Poussant un soupir de frustration, Ariane pose ses coudes sur le rebord de la fenêtre et appuie sa tête sur ses mains jointes. Elle déteste plus que tout être seule la nuit dans cette immense maison. Il y a bien Georges, le vieux maître d'hôtel, toujours aux petits soins de celle qu'il appelle encore « petite miss » mais il ne ferait pas long feu contre un voleur ou pire, un de ces maniaques fous à lier que l'on voit à la télévision. Le genre de type qui peut même désactiver un système d'alarme si besoin pour arriver à ses fins.

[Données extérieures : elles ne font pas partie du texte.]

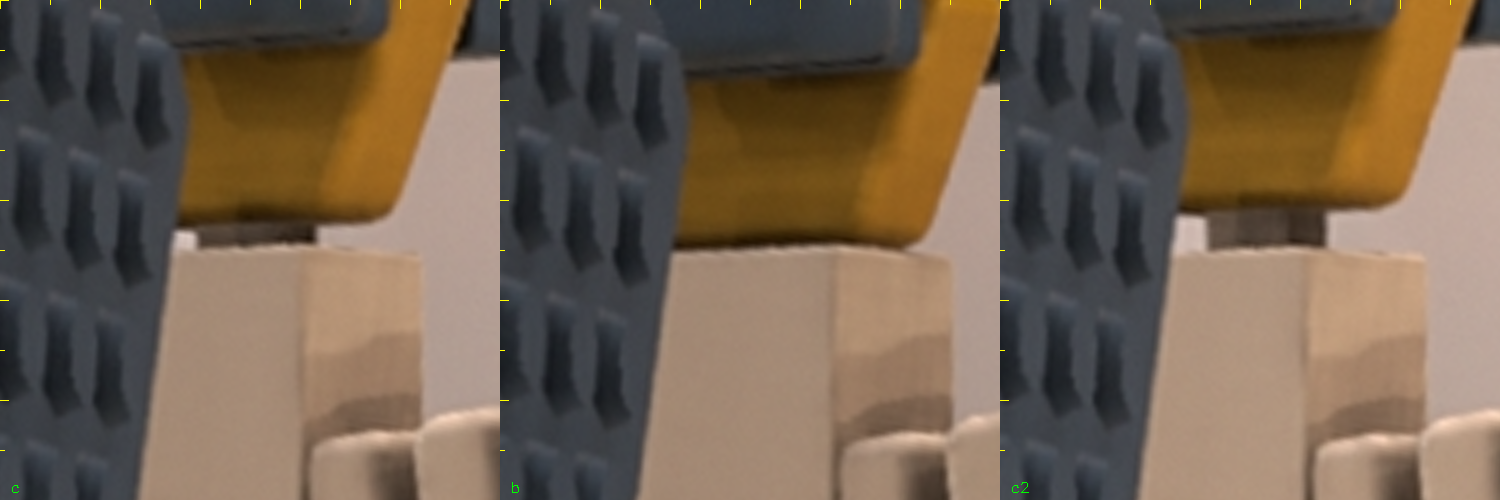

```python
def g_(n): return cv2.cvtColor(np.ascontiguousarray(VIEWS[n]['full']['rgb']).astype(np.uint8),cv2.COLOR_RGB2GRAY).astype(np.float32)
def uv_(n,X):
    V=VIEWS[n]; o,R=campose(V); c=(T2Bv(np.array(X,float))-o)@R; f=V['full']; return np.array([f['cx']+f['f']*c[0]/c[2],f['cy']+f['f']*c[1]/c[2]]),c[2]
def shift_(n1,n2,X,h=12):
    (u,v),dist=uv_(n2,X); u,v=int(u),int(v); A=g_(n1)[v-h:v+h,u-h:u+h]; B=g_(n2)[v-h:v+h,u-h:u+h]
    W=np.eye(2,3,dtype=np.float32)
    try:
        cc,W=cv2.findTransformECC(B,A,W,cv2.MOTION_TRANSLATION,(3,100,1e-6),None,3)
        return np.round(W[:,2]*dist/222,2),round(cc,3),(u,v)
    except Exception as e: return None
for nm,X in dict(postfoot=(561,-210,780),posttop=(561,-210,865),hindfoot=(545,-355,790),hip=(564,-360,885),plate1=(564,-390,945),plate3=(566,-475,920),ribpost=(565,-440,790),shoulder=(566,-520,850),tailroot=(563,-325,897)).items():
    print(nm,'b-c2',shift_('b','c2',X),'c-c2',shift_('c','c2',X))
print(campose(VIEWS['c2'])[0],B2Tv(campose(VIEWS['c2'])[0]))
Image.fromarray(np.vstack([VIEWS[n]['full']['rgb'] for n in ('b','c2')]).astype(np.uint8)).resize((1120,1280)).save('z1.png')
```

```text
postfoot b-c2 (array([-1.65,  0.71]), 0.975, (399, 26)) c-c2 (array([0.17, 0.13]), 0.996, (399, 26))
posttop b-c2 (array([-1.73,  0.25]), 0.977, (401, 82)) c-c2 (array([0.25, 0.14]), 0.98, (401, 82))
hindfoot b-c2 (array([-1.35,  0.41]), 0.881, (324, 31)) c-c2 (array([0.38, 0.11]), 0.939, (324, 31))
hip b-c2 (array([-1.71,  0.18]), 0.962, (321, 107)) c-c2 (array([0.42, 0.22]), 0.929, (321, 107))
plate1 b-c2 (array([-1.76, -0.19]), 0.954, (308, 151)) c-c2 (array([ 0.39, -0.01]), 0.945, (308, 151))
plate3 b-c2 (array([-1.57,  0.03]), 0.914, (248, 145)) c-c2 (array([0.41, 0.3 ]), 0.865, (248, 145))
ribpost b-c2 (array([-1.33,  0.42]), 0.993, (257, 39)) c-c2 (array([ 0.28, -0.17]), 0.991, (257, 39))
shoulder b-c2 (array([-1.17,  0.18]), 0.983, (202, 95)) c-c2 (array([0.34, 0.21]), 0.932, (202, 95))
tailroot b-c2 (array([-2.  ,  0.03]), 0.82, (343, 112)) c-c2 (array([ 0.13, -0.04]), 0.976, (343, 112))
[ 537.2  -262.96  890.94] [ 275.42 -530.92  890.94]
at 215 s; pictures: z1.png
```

« Surtout, Miss, ne criez pas. »
Le sang d'Ariane ne fait qu'un tour avant qu'elle ne se retourne brusquement vers celui qui avait parlé.
« Ne m'approchez pas, dit-elle, un tremblement clairement perceptible dans la voix.

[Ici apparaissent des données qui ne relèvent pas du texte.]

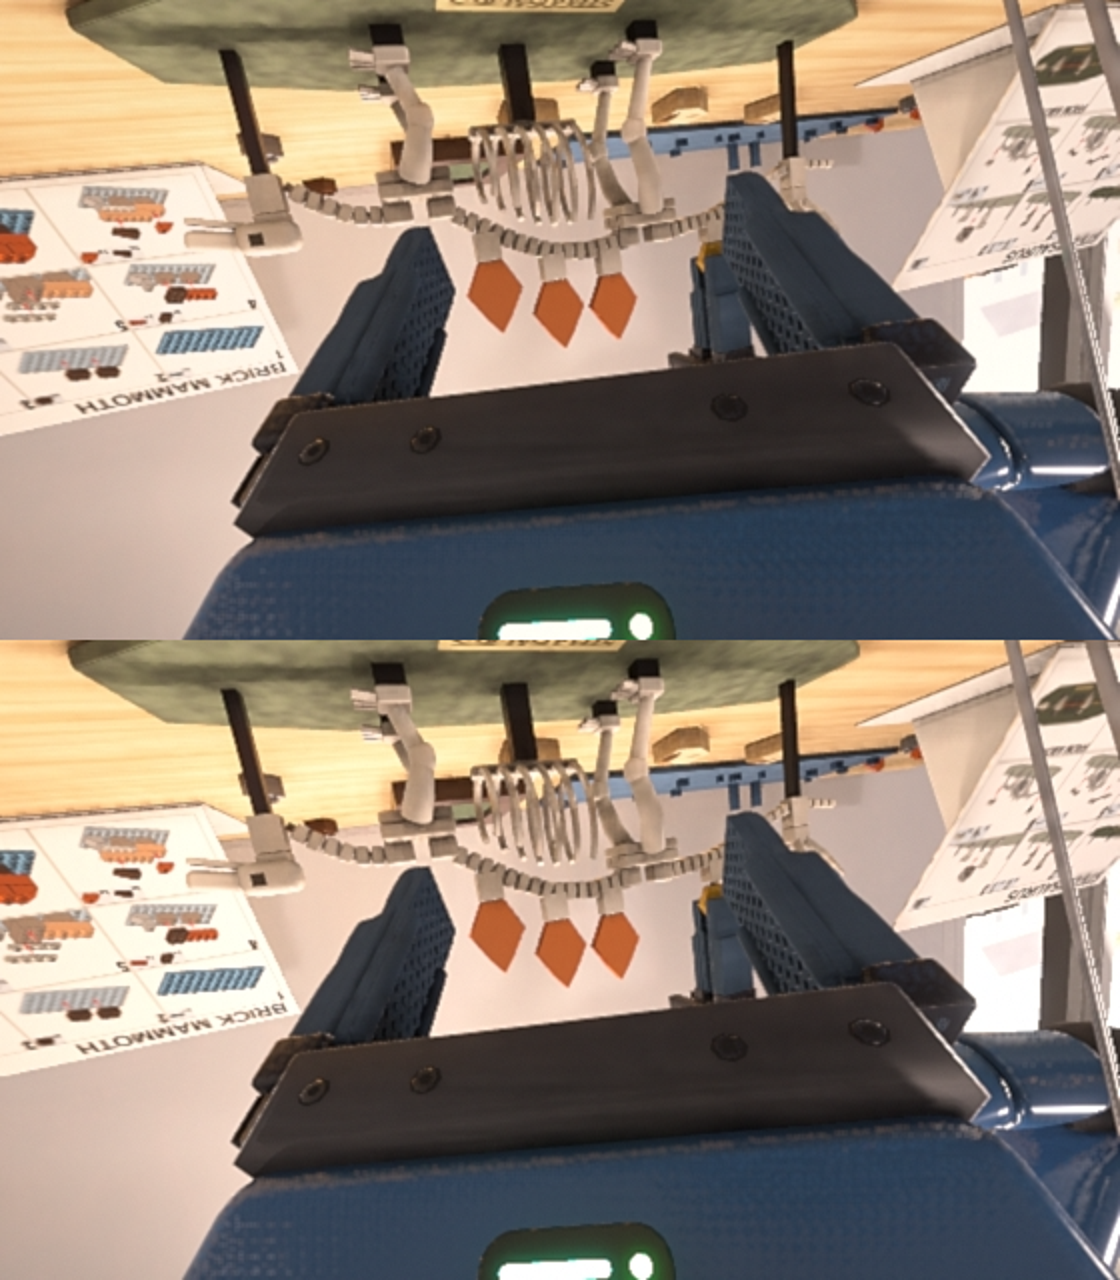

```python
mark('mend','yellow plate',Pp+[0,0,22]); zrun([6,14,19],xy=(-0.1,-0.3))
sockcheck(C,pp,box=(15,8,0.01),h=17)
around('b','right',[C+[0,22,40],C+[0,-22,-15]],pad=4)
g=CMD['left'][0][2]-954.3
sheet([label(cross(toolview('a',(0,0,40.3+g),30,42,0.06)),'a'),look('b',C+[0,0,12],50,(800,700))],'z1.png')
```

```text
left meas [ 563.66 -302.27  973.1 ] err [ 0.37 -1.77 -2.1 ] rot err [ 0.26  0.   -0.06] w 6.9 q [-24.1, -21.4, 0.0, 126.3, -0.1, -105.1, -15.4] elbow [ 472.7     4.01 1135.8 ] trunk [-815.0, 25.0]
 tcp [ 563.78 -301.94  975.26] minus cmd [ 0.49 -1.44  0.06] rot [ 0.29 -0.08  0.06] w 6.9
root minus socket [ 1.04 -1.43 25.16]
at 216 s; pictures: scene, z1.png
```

- Miss, c'est votre père qui m'envoie. Je m'appelle Glenn, et je dois vous mettre en sécurité, répondit-il précautionneusement.
- Je serai en sécurité dès que vous aurez quitté cette pièce, renchérit-elle dans un souffle. Sortez, maintenant.
- Avec tout le respect que je vous dois, commence-t-il, je n'ai pas le temps de discuter avec vous, alors, ou vous me suivez de votre plein gré, ou bien je vais devoir vous brusquer, ce que je ne désire pas le moins du monde, je vous l'assure. »
Durant ce dialogue, Ariane a le temps d'analyser la situation ; l'homme est beaucoup plus grand qu'elle et sa musculature ne laisse aucun doute quant à sa force physique.
Il faut à tout prix gagner du temps.
« Vous dîtes venir me chercher sur ordre de mon père, tente-t-elle, comment puis-je en être certaine ? Avez-vous un document le confirmant?
- Miss il y a urgence! S'empresse de répondre Glenn. Vous croyez que j'ai le temps de m'encombrer de paperasse ?! Ne comprenez vous pas, vous allez bientôt devenir majeur, votre vie est en danger !
- Dans ce cas monsieur, qu'est-ce qui puit m'affirmer la... »
Elle ne peut même pas finir sa phrase qu'il fait un bond en avant et l'écrase contre le sol. La jeune blonde cogne sa tête contre le rebord de la fenêtre dans sa chute mais entend distinctement un son de verre brisé. Etourdie, elle cherche a griffé son geôlier quand il lui murmure à l'oreille :
« Quoi qu'il arrive, ne révélez pas votre nom. »
Déjà nauséeuse à cause de son coup à la tête, Ariane met quelques secondes à réagir. Elle essaie de poser une question à l'homme mais se ravise juste avant, lorsqu'elle se rend compte que deux individus se tiennent debout à quelques mètres d'elle.
« J'aurais jamais cru que ces putains de vitres d'aristos céderaient aussi vite, s'exprime le premier.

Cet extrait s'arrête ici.